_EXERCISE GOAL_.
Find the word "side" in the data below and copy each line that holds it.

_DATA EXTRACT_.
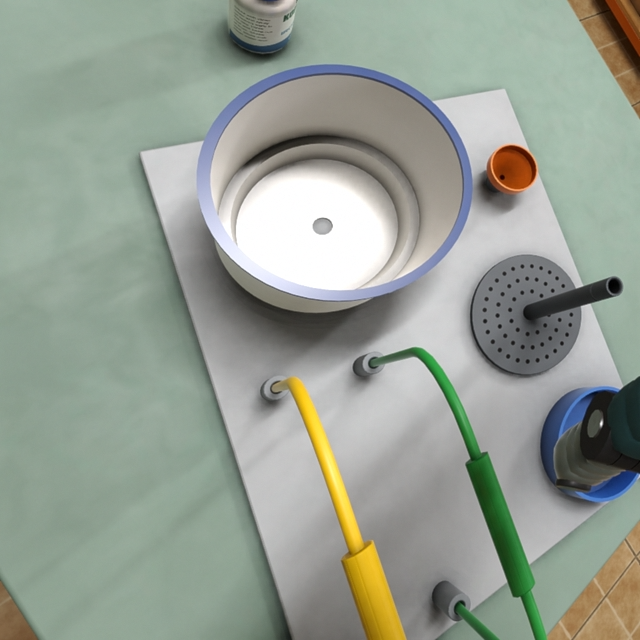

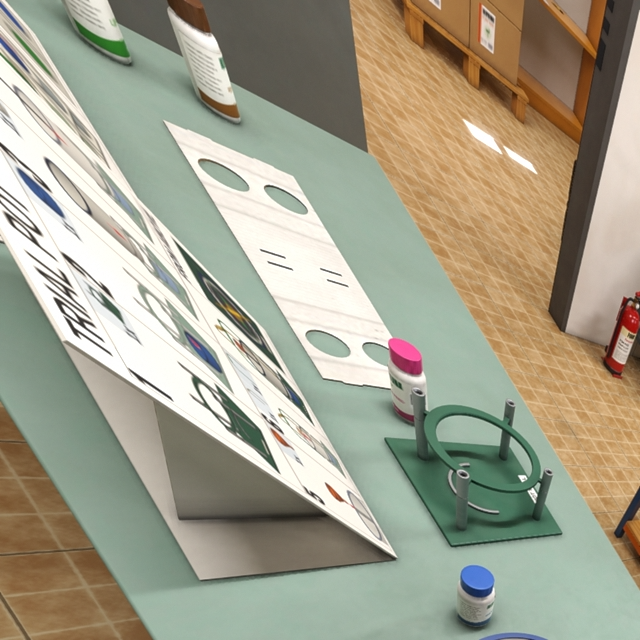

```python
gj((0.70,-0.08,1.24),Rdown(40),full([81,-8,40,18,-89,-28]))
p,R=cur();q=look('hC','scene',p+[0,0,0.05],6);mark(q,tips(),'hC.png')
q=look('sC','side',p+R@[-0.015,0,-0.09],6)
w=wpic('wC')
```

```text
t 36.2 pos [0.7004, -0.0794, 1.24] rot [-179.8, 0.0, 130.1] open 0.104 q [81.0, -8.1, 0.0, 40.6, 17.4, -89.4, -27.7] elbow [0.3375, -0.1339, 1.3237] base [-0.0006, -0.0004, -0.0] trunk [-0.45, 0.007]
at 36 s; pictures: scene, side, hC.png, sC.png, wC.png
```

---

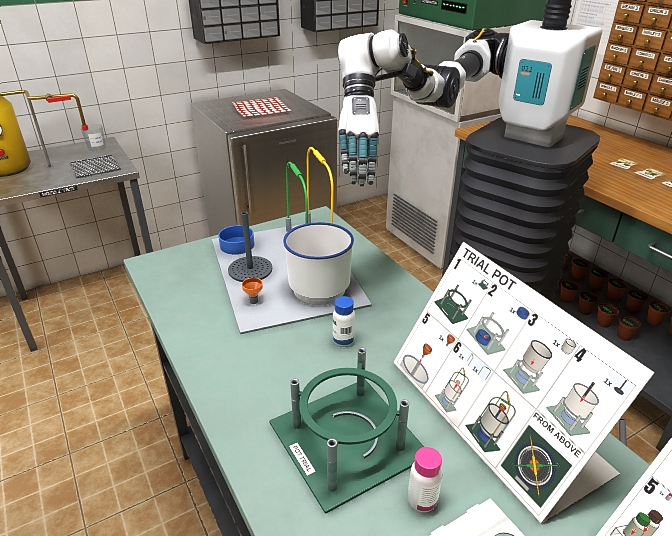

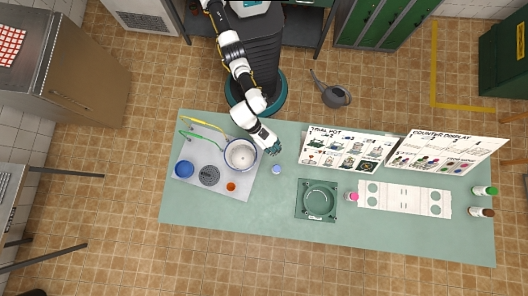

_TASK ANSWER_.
q=look('sC','side',p+R@[-0.015,0,-0.09],6)
at 36 s; pictures: scene, side, hC.png, sC.png, wC.png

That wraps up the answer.